Kinder trainieren Courage Lässig, stark, selbstbewusst

Die Hände vorstrecken und laut "Stoooooop!" brüllen: Der frühere Manager Matthias Hummel bringt Schulkindern bei, wie sie Provokationen couragiert begegnen und damit Gewalt verhindern können. Sein Ziel: Aus Duckmäusern "Cool Strong Kids" zu machen.

Von Renate Winkler-Schlang

Den "inneren Gorilla" aufpumpen: Hände vor und "Stooooop!" schreien.

(Foto: ANGELIKA BARDEHLE)

Das Schlüsselwort ist "Stopp". Die Kinder der Klasse 1a der Giesinger Ichoschule sitzen in der Turnhalle im Kreis, vor sich rot-grün-gestreifte Bilder von Kinderkörpern. Die Farben haben sie selbst in die Umrisse gemalt. Diese Hausaufgabe hat Trainer Thorsten Schlieper ihnen gegeben.

Sie sollten farblich darstellen, an welchen Stellen ein anderer sie anfassen darf - und an welchen nicht. Grün sind bei den meisten die Schultern gemalt oder die Arme. Manche haben das Gesicht rot gefärbt, die Brust. Den Bereich, "wo die Unterhose ist", wie einer der Buben es ausdrückt, haben alle rot angemalt. Versucht jemand, diese Stellen zu berühren, ist ein lautes "Stopp" fällig, begleitet von einer eindeutigen Geste. Das trainieren sie mit Freude. Der erste Schritt, um eines der "Cool Strong Kids" zu werden.

"Ich bin unschlagbar" ist das Motto von Cool Strong Kids, einem Gewaltpräventionsprojekt für Schulen. Der 45-jährige Ramersdorfer Matthias Hummel hat es ausgetüftelt und aufgebaut. Dabei ist Hummel kein Sozialpädagoge oder Psychologe. Der Vater von zwei Kindern, war im Vorstand einer Aktiengesellschaft. Er arbeitete viel und sah seine Kinder selten: "Die kannten mich nicht wirklich." Als es der Firma schlecht ging, nutzte er das für einen Neuanfang.

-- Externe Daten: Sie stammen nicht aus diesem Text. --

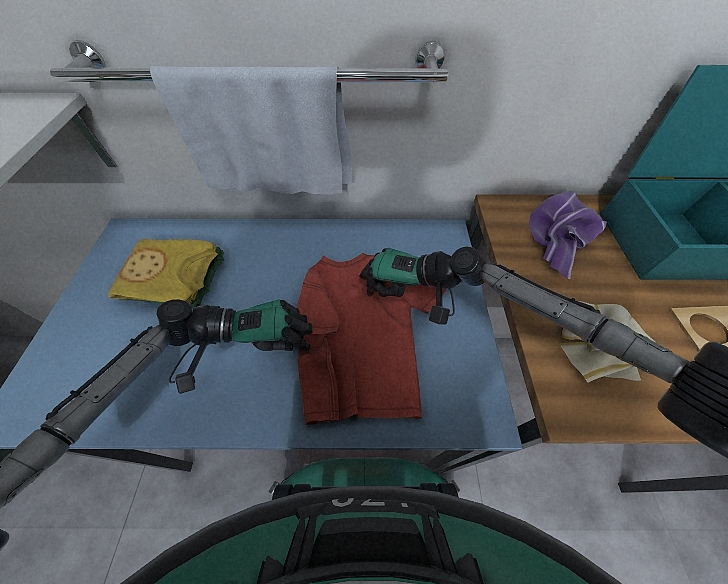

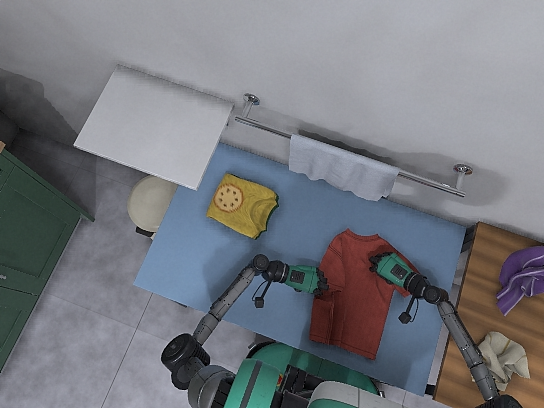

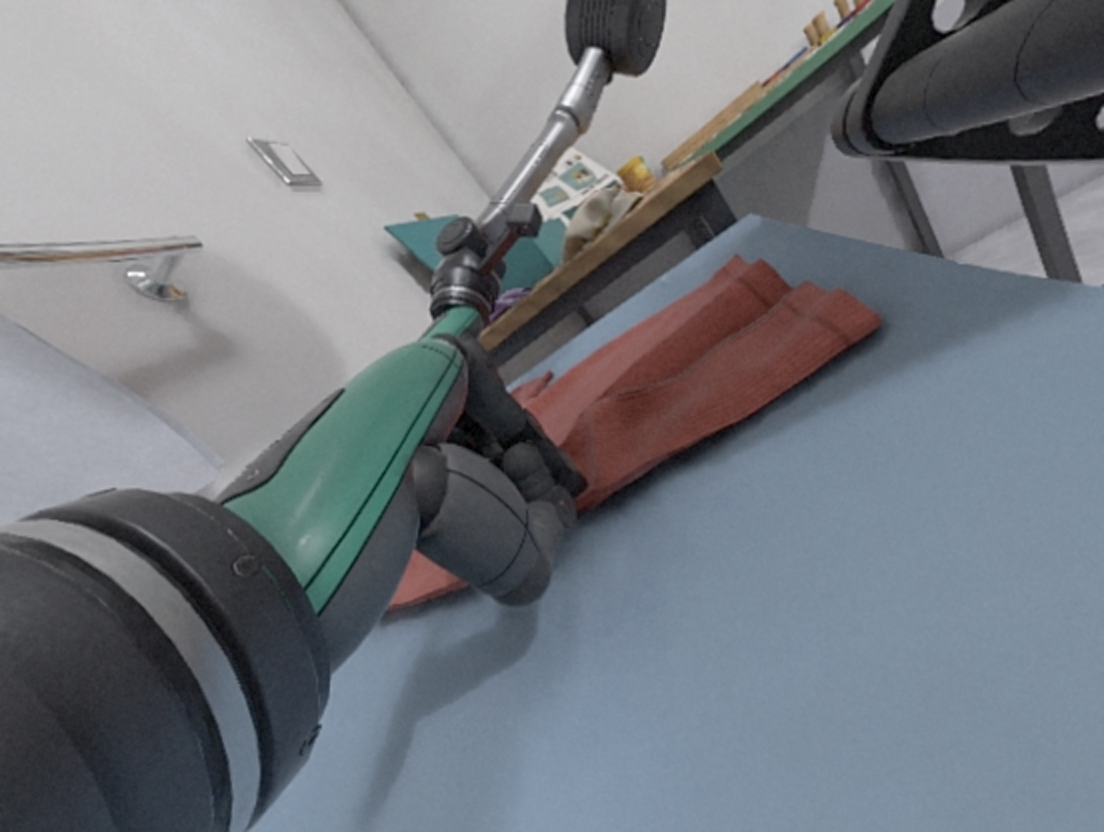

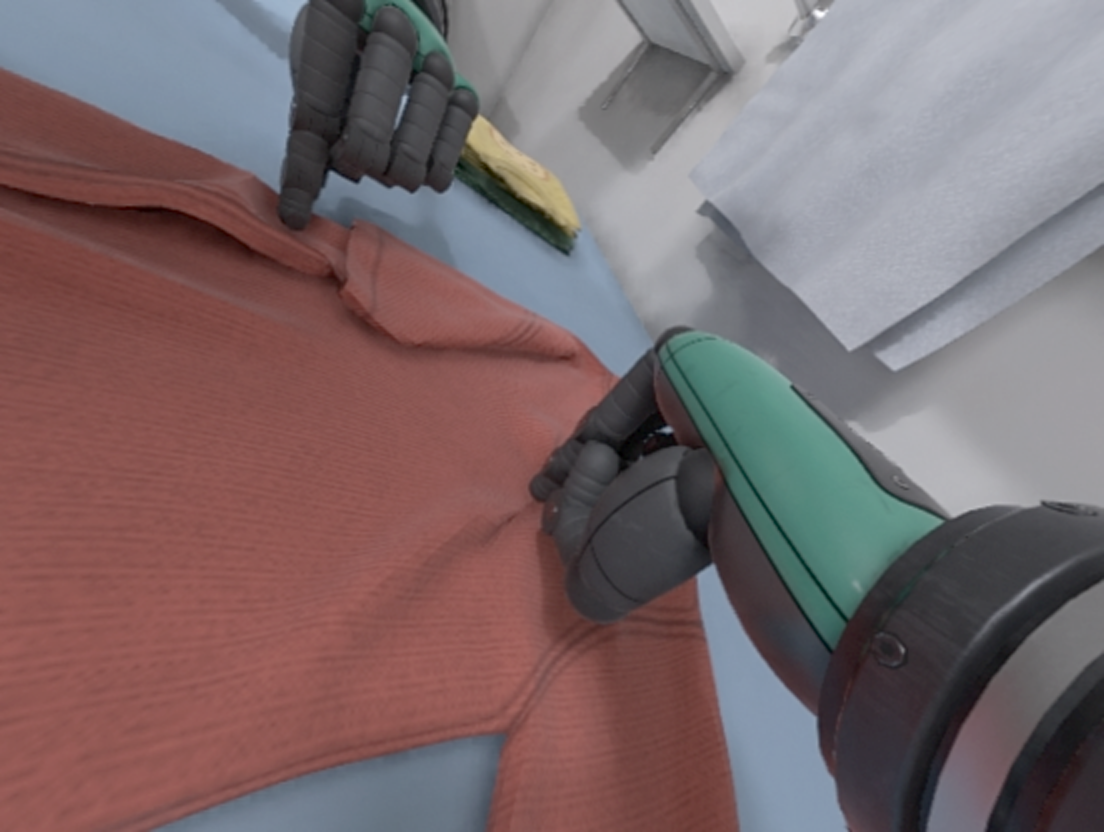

Bewusst stieg der Mann aus, wurde zunächst hauptberuflich Vater, ehrenamtlich Vorstand eines Elterninitiativ-Kindergartens. Als er erfuhr, dass die Ichoschule nach einem wirklich guten, brauchbaren Ansatz in der Gewaltprävention suchte, bot der erfahrene Kung-Fu-Lehrer spontan seine Hilfe an. Sein Ansatz: "Was erwarte ich als Vater?" Sein Werkzeug: Lebenserfahrung und gesunder Menschenverstand und die Fähigkeit, sich in eine Aufgabe so richtig reinzuknien.

Er habe drei Monate lang versucht, den Bereich der Gewaltprävention zu verstehen und gute Ansätze entdeckt, doch meist eher "wie Inseln": Der eine kümmere sich nur um Mobbing, der andere Anbieter um Missbrauch, der nächste nur um Kleinkinder. Schnell sei ihm klar geworden, dass es einen gemeinsamen Nenner gibt, sagt Hummel: "Gefühle. Sie erkennen, sie artikulieren und entsprechend zu handeln". Auf dieser Grundlage entwickelte der Autodidakt umfassende Module. "Wie funktioniert meine innere Alarmanlage? Wie gehe ich mit Geheimnissen um?" Solche Fragen verwandelte er in Lerneinheiten, in Spiele, Hausaufgaben für Kinder und Eltern, Infos für Lehrer und Schulleiter. Acht Stunden in jeder Grundschul-Jahrgangsstufe sind inzwischen vorgesehen.

Das Programm, das Hummel immer weiter verbessert hat und für das er mittlerweile einen zwölfköpfigen Trainerstab aus- und weiterbildet, geht bereits in die sechste Generation, immer mehr Schulen auch außerhalb Münchens zeigten Interesse. "Das ist genau, was ich immer gesucht habe", hat neulich ein Schulleiter zu ihm gesagt. Doch Hummel war nicht sofort zufrieden: Dass nur die Kinder kommen sollten, deren Eltern die moderate Kursgebühr tragen können, gefiel ihm nicht.